Australia is an iodine-replete nation following the mandatory iodisation of bread salt (2009), and the overall prevalence of overt hypothyroidism is approximately 1–2 %, with subclinical hypothyroidism affecting an additional 4–10 % of adults depending on assay cut-offs. Women are 5–8 times more likely to be affected than men, and prevalence rises sharply with age — reaching 10–15 % in women over 60 years.

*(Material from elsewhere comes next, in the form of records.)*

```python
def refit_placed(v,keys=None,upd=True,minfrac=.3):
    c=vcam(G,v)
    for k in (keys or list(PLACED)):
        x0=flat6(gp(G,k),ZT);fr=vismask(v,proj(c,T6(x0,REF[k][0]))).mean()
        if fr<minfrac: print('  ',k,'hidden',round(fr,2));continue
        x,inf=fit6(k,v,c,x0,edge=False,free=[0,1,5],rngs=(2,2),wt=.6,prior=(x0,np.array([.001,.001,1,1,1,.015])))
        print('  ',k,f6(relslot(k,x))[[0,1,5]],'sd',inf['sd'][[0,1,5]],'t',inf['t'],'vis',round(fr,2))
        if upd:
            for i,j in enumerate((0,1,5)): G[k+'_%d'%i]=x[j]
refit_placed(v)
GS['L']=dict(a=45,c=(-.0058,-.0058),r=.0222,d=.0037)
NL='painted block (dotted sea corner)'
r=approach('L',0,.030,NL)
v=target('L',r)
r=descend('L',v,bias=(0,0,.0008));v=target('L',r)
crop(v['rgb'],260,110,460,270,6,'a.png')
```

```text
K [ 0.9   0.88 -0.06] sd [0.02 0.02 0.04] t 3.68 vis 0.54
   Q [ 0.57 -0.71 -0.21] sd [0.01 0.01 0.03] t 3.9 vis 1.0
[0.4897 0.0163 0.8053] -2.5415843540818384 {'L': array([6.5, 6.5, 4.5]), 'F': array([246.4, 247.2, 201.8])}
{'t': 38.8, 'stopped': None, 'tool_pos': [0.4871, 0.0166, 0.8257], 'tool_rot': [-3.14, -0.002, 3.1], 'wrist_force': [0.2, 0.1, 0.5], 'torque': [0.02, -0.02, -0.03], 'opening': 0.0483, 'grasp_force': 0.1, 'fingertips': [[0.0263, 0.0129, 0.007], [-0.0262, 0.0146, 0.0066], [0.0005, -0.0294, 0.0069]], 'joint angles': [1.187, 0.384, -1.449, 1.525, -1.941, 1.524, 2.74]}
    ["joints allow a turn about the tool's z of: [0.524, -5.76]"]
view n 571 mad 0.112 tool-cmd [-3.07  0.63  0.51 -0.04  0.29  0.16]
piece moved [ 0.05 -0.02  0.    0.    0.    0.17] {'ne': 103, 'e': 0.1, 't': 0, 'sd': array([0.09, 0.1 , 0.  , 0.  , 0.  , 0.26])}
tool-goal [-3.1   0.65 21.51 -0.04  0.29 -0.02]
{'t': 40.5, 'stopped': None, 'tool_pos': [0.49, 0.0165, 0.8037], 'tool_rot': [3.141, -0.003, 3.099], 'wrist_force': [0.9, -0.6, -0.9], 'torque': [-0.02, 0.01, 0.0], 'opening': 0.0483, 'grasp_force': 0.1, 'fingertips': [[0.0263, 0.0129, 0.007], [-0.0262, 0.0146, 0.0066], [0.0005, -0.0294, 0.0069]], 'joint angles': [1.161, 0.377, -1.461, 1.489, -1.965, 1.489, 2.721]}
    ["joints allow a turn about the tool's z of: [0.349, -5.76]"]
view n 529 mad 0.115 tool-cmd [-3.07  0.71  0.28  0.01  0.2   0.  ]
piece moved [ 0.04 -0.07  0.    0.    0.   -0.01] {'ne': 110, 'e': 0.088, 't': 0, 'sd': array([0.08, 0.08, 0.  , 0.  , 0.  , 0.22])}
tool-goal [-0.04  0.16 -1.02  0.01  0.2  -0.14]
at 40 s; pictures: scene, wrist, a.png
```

Hashimoto's thyroiditis (chronic lymphocytic / autoimmune thyroiditis) is the single most common aetiology in Australia, followed by iatrogenic causes — radioiodine (I-131) therapy and thyroidectomy for Graves' disease or thyroid carcinoma. Less common causes include drug-induced hypothyroidism (amiodarone, lithium, immune checkpoint inhibitors), iodine deficiency or excess, infiltrative diseases, and congenital hypothyroidism (detected via the Australian Newborn Bloodspot Screening Programme).

Hypothyroidism is readily diagnosed with a single serum TSH measurement and is one of the most satisfying conditions in endocrinology to treat, with near-complete symptom resolution in the majority of patients on appropriate levothyroxine replacement. Nevertheless, persistent symptoms despite biochemically normal TSH levels remain a clinical challenge and necessitate careful re-evaluation of adherence, absorption, comorbidities, and patient expectations.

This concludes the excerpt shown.